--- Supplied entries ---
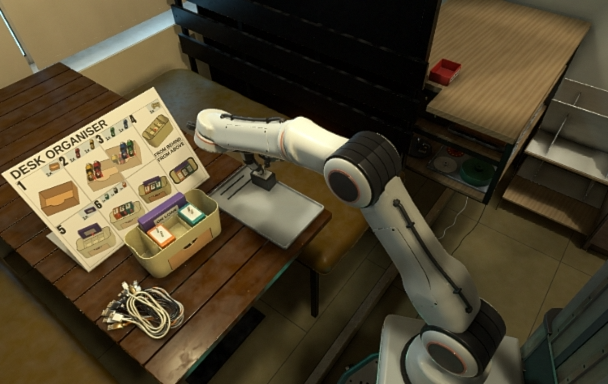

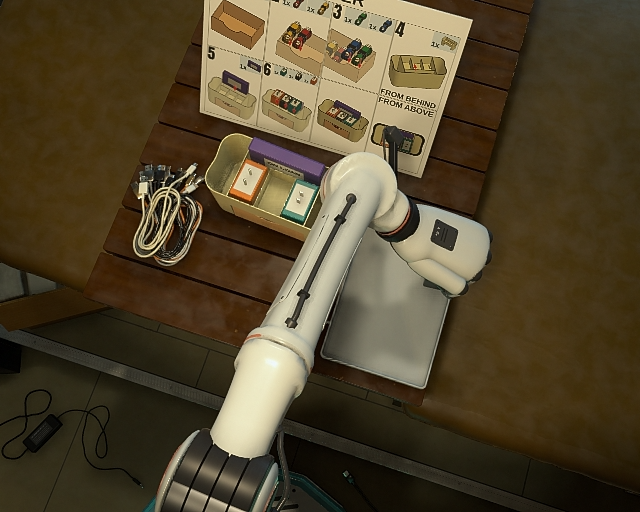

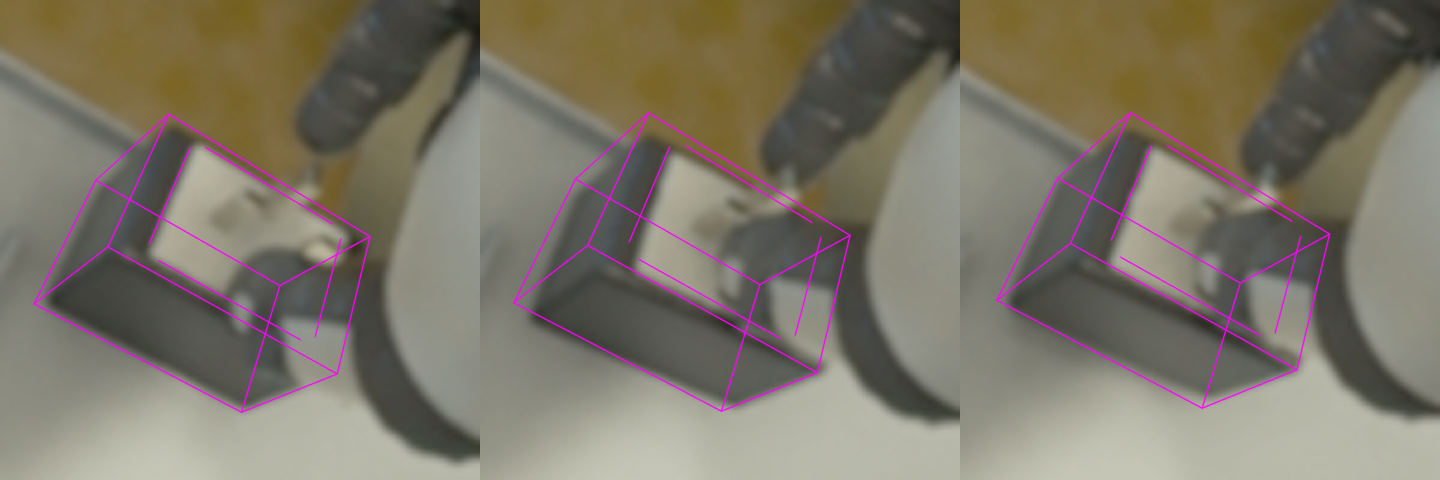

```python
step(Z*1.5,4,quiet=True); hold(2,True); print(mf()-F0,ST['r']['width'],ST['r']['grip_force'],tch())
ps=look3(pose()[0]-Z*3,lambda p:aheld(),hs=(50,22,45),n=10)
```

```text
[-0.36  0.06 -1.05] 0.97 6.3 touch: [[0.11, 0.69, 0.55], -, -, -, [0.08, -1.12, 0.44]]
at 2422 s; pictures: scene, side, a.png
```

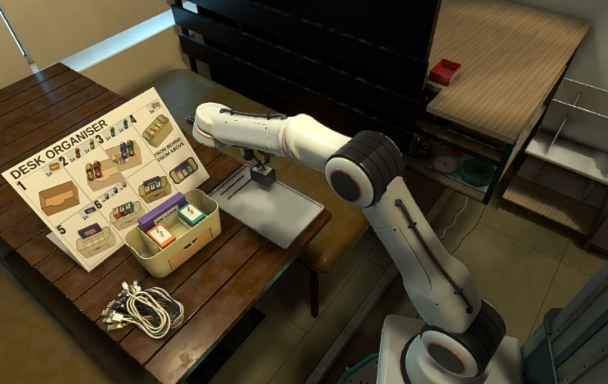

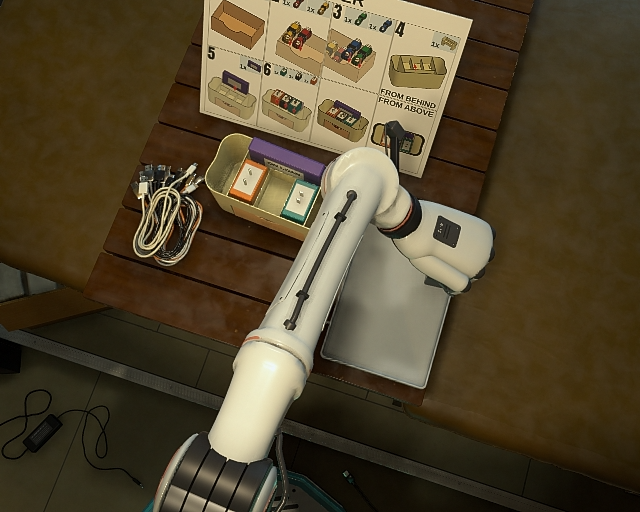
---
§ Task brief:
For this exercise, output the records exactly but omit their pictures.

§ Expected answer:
```python
step(Z*1.5,4,quiet=True); hold(2,True); print(mf()-F0,ST['r']['width'],ST['r']['grip_force'],tch())
ps=look3(pose()[0]-Z*3,lambda p:aheld(),hs=(50,22,45),n=10)
```

```text
[-0.36  0.06 -1.05] 0.97 6.3 touch: [[0.11, 0.69, 0.55], -, -, -, [0.08, -1.12, 0.44]]
at 2422 s; pictures: scene, side, a.png
```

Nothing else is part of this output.